Pada tahun 1937 misalnya, pernah datang kepada KH. Hasyim Asy’ari seorang amtenar (utusan pemerintah Hindia-Belanda) bermaksud memberikan tanda jasa berupa Bintang Jasa yang terbuat dari perak dan emas. Tetapi dengan tegas kakek KH. Abdurrahman Wahid (Gus Dur) menolak pemberian itu.
Sikap ayah KH. Wahid Hasyim itu tidak lepas dari pandangan bahwa apa yang dilakukan Belanda hanya intrik politik semata untuk menundukkan sikap kritis dan perjuangan para kiai pesantren dalam melawan penjajah.
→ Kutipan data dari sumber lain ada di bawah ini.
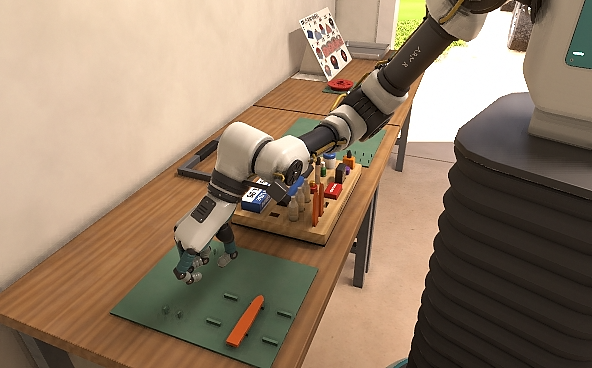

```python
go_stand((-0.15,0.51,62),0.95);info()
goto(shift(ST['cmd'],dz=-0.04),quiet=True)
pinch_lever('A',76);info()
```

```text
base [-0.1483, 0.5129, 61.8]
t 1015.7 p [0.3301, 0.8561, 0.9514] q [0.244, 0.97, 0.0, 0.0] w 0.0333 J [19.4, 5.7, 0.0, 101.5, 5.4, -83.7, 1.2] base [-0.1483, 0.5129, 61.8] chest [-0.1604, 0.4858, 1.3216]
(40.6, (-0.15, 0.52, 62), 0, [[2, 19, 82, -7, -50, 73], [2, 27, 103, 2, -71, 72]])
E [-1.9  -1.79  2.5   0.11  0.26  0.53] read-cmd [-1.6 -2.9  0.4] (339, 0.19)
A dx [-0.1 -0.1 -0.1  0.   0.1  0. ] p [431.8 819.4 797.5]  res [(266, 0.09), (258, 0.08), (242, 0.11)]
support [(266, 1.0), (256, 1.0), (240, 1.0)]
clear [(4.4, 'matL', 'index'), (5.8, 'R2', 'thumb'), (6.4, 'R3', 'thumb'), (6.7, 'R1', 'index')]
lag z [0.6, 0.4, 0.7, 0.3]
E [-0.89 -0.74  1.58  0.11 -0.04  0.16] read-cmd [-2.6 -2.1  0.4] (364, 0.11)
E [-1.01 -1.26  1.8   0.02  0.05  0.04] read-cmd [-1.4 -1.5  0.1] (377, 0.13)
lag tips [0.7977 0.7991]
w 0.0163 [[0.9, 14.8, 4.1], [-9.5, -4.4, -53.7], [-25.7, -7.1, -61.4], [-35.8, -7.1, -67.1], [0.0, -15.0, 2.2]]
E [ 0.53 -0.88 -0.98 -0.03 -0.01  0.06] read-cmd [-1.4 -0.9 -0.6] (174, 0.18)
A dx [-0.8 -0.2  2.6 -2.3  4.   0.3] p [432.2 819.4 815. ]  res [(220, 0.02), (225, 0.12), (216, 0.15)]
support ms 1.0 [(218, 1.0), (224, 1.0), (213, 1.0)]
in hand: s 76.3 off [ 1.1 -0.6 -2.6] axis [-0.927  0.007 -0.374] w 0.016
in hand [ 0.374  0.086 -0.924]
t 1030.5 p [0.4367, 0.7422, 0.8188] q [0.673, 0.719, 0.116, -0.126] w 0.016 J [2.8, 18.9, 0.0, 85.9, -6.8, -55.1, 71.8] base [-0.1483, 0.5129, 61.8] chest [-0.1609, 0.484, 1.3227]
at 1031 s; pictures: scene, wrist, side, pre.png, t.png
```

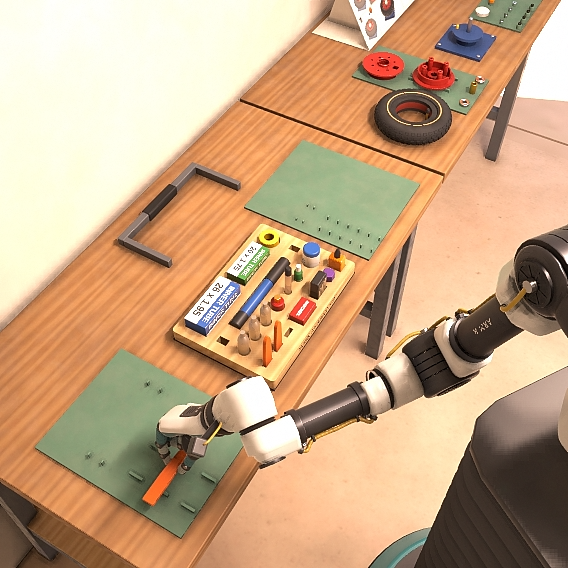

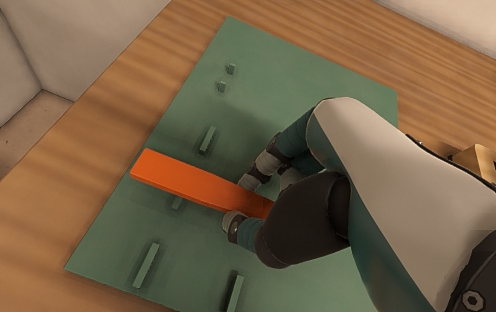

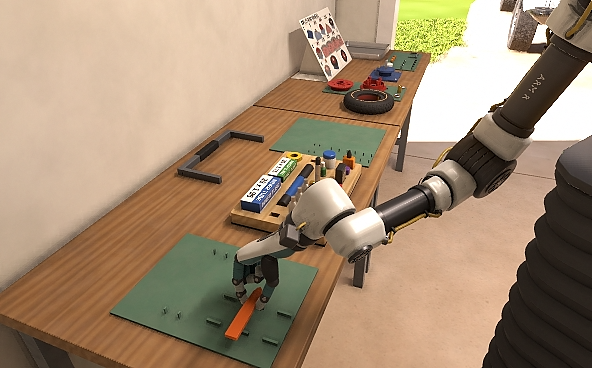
Lalu, Hadlratussyekh pun bergegas mengumpulkan santrinya lalu berkata:
“Sepanjang keterangan yang disampaikan oleh ahli riwayat, pada suatu ketika dipanggillah Nabi Muhammad SAW oleh kakeknya Abdul Muthalib dan diberitahu bahwasanya pemerintah jahiliyah di Mekkah telah mengambil keputusan menawarkan tiga hal untuk Nabi Muhammad: 1) kedudukan yang tinggi; 2) harta benda yang berlimpah; dan 3) gadis yang cantik. Akan tetapi Baginda Nabi Muhammad menolak ketiga-tiganya itu dan berkata di hadapan kakeknya, Abdul Muthalib: “Demi Allah, seandainya mereka itu kuasa meletakkan matahari di tangan kananku dan bulan di tangan kiriku dengan maksud agar aku berhenti berjuang, aku tak akan mau. Dan aku akan berjuang terus sampai cahaya Islam merata ke mana-mana, atau aku gugur lebur menjadi korban.” Maka, kamu sekalian anakku, hendaknya dapat meneladani Baginda Nabi Muhammad SAW dalam menghadapi segala pesoalan.”
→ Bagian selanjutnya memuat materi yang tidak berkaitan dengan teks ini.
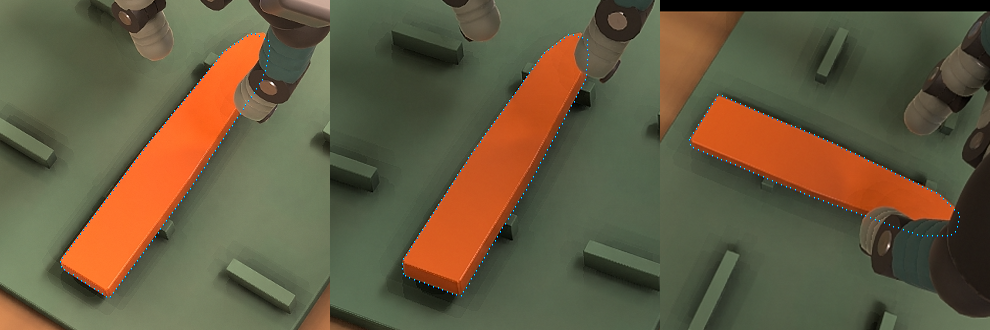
Nampak perjuangan KH. Hasyim Asy’ari tidak terlepas dari tuntunan Nabi Muhammad. Bahkan konsep agama dan nasionalisme beliau yang masyhur yakni; hubbul wathon minal iman, merupakan ajaran Nabi Muhammad ketika membangun Negara Madinah dengan prinsip kecintaan pada tanah air yang diwujudkan melalui kesepakatan bersama (konsensus) Piagam Madinah antar sejumlah agama, suku, etnis, dan ras.
Wallahu A’lam
Sumber: Situs PBNU
ADS HERE !!!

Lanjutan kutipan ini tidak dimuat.